IT-3-P-2211 Flexible Structured Illumination Microscope with a Programmable Illumination Array

Structured illumination microscopy (SIM) has grown into a family of methods which achieve optical sectioning (OS-SIM), resolution beyond the Abbe limit (SR-SIM), or a combination of both effects in optical microscopy. SIM techniques rely on illumination of a sample with patterns of light which must be shifted and/or rotated between each acquired image. The patterns are typically created with physical gratings or masks, or by laser interference, and the final optically sectioned or high resolution image is obtained computationally after data acquisition. We used a flexible, high speed ferroelectric liquid crystal display for definition of the illumination pattern coupled with widefield detection and subsequent image processing. Focusing on optical sectioning, we developed a unique and highly accurate calibration approach which allowed us to determine a mathematical model describing the mapping of the illumination pattern from the microdisplay pixels to the camera sensor pixels. This is important for higher performance image processing methods such as scaled subtraction of the out of focus light, which require knowledge of the illumination pattern position in the acquired data.
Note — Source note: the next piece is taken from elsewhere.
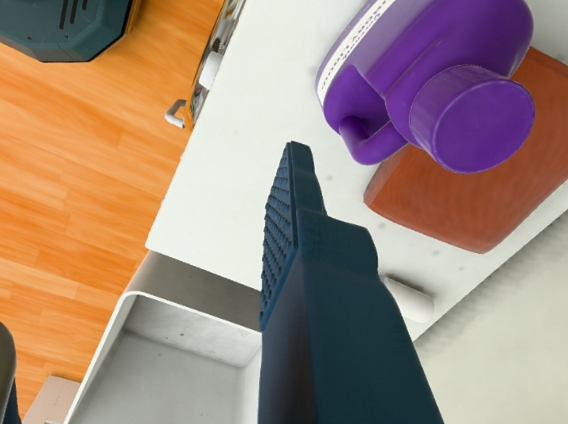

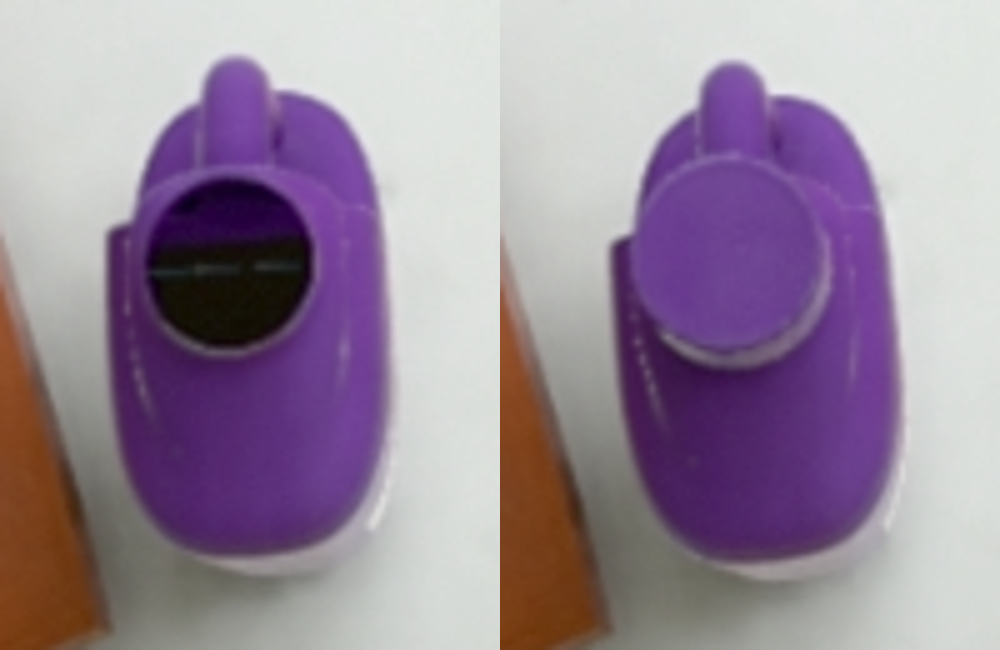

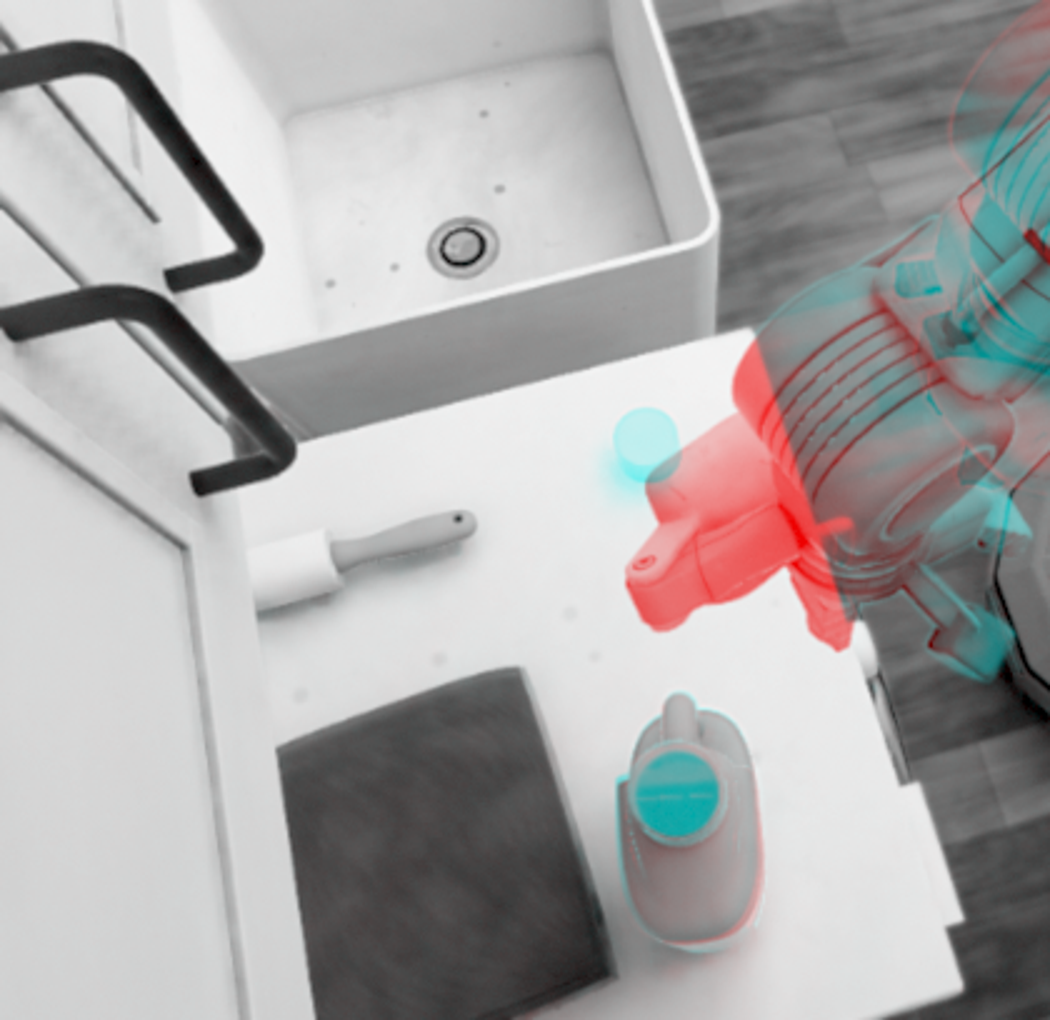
The calibration is also advantageous for SR-SIM reconstruction, as it provides precise information about reconstruction parameters (pattern period, orientation and phase) [1]. We evaluated the signal to noise ratio and the sectioning ability (see Fig. 1) of the OS-SIM reconstructed images for several data processing methods and illumination patterns with a wide range of spatial frequencies [2].

[1] M. G. L. Gustafsson, “Surpassing the lateral resolution limit by a factor of two using structured illumination microscopy,” J. Microsc., vol. 198, pp. 82–87, 2000.
[2] P. Křížek, I. Raška, and G. M. Hagen, “Flexible structured illumination microscope with a programmable illumination array.,” Opt. Express, vol. 20, no. 22, pp. 24585–99, Oct. 2012.